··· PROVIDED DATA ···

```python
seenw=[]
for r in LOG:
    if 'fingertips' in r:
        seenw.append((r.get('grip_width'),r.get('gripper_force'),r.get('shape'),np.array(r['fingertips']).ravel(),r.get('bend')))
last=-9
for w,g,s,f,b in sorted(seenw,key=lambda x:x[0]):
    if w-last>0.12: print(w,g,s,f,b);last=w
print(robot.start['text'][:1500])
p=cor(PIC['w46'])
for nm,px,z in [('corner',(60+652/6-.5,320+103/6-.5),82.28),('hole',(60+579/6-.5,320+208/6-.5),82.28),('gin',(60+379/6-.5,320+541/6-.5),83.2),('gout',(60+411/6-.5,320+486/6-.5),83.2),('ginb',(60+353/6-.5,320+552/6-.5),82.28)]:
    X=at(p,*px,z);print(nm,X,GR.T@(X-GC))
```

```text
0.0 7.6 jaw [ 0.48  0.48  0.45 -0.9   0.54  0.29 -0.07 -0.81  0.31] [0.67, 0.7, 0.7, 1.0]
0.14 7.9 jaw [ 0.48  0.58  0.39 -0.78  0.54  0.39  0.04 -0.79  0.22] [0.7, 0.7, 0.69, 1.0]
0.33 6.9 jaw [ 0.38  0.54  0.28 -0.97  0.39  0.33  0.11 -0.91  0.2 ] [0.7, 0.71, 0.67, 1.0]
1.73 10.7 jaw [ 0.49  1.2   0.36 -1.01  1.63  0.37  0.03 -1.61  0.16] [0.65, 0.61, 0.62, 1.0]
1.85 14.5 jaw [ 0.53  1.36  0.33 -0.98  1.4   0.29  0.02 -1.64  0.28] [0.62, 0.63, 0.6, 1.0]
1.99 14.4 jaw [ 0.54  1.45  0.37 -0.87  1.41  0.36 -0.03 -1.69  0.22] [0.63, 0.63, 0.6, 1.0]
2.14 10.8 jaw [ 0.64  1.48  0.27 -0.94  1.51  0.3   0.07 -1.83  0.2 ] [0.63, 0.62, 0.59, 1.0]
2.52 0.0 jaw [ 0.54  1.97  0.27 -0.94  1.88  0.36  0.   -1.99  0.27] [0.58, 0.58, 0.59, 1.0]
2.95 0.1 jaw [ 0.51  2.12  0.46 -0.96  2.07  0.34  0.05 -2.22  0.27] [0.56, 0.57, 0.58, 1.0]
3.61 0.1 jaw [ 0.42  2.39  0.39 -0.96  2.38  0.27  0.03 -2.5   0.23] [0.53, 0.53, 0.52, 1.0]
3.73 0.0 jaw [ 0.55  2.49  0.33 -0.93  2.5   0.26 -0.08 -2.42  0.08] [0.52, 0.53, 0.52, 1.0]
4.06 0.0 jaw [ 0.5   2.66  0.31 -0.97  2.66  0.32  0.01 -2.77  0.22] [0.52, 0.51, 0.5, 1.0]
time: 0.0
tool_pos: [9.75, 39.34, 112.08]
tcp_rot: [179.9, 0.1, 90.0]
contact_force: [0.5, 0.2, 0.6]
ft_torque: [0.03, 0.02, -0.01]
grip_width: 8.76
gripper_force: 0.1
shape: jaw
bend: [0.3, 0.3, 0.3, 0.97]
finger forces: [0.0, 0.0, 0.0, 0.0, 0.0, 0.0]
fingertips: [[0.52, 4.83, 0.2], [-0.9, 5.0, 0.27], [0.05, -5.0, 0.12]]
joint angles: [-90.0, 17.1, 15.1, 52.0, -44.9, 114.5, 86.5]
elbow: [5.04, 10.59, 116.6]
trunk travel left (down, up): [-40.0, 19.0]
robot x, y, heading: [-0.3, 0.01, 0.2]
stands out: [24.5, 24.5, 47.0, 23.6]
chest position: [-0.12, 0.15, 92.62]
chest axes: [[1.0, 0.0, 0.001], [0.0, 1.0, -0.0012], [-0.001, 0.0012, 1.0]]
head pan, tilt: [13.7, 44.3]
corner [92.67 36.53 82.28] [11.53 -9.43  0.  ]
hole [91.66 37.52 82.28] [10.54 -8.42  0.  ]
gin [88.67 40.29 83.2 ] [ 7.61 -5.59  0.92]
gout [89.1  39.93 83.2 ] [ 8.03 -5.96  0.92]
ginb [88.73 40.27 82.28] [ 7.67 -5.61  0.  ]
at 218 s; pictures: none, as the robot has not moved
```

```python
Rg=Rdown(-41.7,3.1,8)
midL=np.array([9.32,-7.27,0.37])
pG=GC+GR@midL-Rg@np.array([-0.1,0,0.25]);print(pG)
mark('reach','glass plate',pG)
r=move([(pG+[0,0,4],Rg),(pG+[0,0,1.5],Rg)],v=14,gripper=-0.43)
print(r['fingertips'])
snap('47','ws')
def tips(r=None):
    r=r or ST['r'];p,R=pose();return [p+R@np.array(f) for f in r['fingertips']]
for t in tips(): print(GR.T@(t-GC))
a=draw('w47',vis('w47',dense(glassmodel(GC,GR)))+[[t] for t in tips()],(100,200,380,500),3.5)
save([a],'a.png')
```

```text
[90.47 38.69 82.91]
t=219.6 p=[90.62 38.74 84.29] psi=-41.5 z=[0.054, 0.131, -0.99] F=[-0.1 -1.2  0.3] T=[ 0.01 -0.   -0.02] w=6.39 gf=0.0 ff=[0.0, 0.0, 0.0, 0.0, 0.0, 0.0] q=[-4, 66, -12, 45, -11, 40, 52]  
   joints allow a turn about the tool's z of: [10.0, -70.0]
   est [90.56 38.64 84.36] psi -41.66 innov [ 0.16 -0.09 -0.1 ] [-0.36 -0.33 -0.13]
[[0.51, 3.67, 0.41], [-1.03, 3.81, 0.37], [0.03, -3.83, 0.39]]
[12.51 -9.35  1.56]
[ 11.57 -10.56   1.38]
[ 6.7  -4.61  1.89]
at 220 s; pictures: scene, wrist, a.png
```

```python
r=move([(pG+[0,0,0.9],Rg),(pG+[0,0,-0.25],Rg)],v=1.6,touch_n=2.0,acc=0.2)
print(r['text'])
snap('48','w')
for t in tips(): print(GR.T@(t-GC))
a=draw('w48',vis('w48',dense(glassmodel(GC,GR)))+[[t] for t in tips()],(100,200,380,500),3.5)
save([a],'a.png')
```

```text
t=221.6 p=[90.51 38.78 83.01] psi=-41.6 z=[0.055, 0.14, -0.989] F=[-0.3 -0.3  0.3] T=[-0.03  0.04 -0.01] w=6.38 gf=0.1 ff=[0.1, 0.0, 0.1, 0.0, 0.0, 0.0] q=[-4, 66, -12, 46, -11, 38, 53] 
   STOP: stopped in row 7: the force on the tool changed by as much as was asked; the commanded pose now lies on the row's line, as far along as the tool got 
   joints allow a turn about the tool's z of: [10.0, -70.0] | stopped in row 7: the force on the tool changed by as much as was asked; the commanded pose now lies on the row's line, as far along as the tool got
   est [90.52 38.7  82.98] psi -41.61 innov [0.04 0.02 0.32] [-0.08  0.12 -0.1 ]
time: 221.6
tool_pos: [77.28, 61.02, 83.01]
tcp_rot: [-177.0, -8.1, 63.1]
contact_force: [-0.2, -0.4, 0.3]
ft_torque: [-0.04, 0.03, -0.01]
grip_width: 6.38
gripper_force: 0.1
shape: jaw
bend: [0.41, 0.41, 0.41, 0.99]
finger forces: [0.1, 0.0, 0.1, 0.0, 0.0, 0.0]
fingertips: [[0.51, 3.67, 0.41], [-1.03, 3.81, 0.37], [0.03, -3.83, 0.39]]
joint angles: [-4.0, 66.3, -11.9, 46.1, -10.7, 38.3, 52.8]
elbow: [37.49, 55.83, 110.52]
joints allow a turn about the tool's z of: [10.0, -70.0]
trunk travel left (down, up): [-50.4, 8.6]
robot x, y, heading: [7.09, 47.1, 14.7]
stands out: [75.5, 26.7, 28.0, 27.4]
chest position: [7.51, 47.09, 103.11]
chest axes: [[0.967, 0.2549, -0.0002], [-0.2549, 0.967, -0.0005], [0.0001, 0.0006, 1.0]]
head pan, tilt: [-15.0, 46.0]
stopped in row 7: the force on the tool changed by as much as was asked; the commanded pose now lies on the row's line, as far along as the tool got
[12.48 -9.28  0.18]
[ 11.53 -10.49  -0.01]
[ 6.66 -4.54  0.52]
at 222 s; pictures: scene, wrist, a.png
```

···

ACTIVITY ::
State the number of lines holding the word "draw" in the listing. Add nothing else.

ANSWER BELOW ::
2